How could they give it in return

But I told my heart to believe you

And you just gave your love to anyone

Runaway to a place where nobody knows

Runaway, gotta let these feelings go

Runaway, 'cause I don't wanna hurt anymore

Though my heart is always searching

If can't find love I'm gonna runaway

Cher.

Часть 1. Си вумен

Глава 1. За опыт сколько не плати…

— Прости, за то, что делаю тебе больно… — его голос шепотом разорвал уже погружающееся в сон сознание девушки.

— Что бы простить, надо понять, а я не понимаю!

Остатки сна моментально слетели с нее, и Алина скорчила недовольную гримасу. У Сашки была странная привычка выяснять отношения по ночам. Она вздохнула. Сегодня был тяжелый день, она наконец-таки подала на развод, и была совершенно не уверенна в том, что сделала все правильно, но кажется, иного выхода не существовало. «Нам надо расстаться, чтобы стать ближе…» строчку из этой, когда-то популярной песни, она упрямо распевала всю неделю. В последние два месяца она совершенно отчетливо поняла, что муж ей по-прежнему нужен, и больше всего на свете ей хочется его вернуть. И все же сегодня Алина сделала это, просидев два часа у адвоката Станкевича, слушая объяснения хода бракоразводного процесса с иностранным гражданином, с которым прожила два года, и о местонахождении которого сейчас понятия не имела.

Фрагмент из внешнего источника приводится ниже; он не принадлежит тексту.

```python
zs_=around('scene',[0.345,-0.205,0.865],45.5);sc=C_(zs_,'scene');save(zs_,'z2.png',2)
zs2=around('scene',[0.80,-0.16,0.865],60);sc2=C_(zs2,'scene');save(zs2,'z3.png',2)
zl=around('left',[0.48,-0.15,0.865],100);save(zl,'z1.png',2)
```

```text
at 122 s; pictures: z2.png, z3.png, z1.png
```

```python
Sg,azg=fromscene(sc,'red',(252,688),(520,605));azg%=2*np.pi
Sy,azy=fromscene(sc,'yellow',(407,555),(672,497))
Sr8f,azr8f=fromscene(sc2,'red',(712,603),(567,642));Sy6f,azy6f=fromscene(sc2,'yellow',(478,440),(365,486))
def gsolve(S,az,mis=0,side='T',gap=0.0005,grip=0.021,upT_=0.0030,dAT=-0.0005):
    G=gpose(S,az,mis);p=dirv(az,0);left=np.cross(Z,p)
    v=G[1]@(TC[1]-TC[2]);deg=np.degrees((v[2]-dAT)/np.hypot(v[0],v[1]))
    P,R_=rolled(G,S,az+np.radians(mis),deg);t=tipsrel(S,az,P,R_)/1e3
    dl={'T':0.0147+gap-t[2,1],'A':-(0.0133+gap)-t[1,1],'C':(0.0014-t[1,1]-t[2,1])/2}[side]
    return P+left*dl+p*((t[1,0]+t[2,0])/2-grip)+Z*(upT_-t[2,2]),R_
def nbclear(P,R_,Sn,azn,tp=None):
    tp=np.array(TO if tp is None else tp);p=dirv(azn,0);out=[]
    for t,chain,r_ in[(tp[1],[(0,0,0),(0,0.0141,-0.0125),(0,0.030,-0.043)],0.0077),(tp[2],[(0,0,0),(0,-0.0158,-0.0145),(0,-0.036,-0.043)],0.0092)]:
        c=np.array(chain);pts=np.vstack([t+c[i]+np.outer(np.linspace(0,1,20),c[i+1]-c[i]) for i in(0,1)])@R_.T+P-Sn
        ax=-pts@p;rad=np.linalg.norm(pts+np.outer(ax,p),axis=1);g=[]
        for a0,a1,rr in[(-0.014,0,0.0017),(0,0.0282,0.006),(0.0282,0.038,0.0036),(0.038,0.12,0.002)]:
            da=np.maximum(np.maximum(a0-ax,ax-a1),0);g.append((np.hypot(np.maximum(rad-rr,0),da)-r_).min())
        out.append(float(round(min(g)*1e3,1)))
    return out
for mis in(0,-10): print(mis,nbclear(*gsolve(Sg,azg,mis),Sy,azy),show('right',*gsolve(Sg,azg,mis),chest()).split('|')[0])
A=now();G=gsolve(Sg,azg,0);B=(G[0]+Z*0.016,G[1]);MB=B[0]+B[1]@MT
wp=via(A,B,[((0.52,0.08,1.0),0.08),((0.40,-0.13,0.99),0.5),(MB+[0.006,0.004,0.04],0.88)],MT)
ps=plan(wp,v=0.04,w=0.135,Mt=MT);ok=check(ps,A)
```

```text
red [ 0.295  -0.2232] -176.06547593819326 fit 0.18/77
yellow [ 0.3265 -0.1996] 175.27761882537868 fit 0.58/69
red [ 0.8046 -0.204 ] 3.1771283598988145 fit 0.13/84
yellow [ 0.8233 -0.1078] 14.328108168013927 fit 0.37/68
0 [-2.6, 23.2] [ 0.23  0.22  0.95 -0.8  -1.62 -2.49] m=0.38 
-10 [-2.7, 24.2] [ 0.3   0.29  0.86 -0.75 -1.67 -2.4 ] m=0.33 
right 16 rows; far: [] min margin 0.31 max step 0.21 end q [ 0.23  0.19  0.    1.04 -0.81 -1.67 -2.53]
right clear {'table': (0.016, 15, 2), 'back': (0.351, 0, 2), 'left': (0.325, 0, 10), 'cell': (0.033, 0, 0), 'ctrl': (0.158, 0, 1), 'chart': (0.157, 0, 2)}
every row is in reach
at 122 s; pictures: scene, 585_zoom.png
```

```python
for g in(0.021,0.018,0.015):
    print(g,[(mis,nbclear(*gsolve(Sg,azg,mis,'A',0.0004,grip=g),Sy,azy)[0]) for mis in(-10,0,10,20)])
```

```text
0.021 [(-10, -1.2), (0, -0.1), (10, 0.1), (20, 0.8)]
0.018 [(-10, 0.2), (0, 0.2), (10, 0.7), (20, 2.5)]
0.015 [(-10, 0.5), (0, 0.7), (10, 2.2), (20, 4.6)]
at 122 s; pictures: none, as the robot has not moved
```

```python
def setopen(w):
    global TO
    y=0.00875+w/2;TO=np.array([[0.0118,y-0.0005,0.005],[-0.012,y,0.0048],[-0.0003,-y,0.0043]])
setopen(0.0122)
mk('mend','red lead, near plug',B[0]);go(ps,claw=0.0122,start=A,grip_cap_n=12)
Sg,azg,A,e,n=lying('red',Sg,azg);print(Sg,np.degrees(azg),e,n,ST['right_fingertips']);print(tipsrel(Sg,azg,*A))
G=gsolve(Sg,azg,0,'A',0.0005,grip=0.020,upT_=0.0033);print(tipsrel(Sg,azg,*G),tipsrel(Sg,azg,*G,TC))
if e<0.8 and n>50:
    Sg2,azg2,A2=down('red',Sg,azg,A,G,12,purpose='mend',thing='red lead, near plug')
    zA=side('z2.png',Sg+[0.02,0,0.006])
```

— Последнее время мы только и делаем, что друг другу больно. Зачем?

Она почувствовала, как он напрягся под одеялом.

— Что зачем? — Сашкин голос звучал приглушенно. Алина прислушалась, затаив дыхание, она слишком боялась его слез. Слишком.

— Зачем это продолжать? Ты ведь все и так понимаешь.

— Понимаю.

— Тогда зачем? Дай Бог, через несколько недель я уеду из страны и начну все с начала. Ведь я сама во всем виновата, и готова расплатиться за свои ошибки, но я не стану тут жить. Не хочу и не буду. Ты лучше других это знаешь.

— Знаю. — голос звучал совсем обреченно.

Алина пыталась не терять терпение.

— Тогда что?

— Я слишком боюсь тебя потерять. Пусть две недели, но они отдаляют разлуку. Ты уедешь, и для меня настанет ночь.

— Саш. Прекрати….

Он протянул руку и обнял ее поверх одеяла, крепко прижал к себе и тут же отпустил, зная, что она будет возмущаться, и вырываться, объясняя, что не может дышать. Он давно не позволял себе ничего больше и их связывали только платонические отношения, но временами он не мог сдержать своей нежности и любви, выражая чувства хотя бы так, просто объятиями. Алина промолчала, чувствуя, что уснуть ей сегодня не придется. Молодая женщина, еще можно сказать, девушка лежала в постели, широко раскрыв глаза, и с тоской пыталась рассмотреть что-то за большими окнами веранды.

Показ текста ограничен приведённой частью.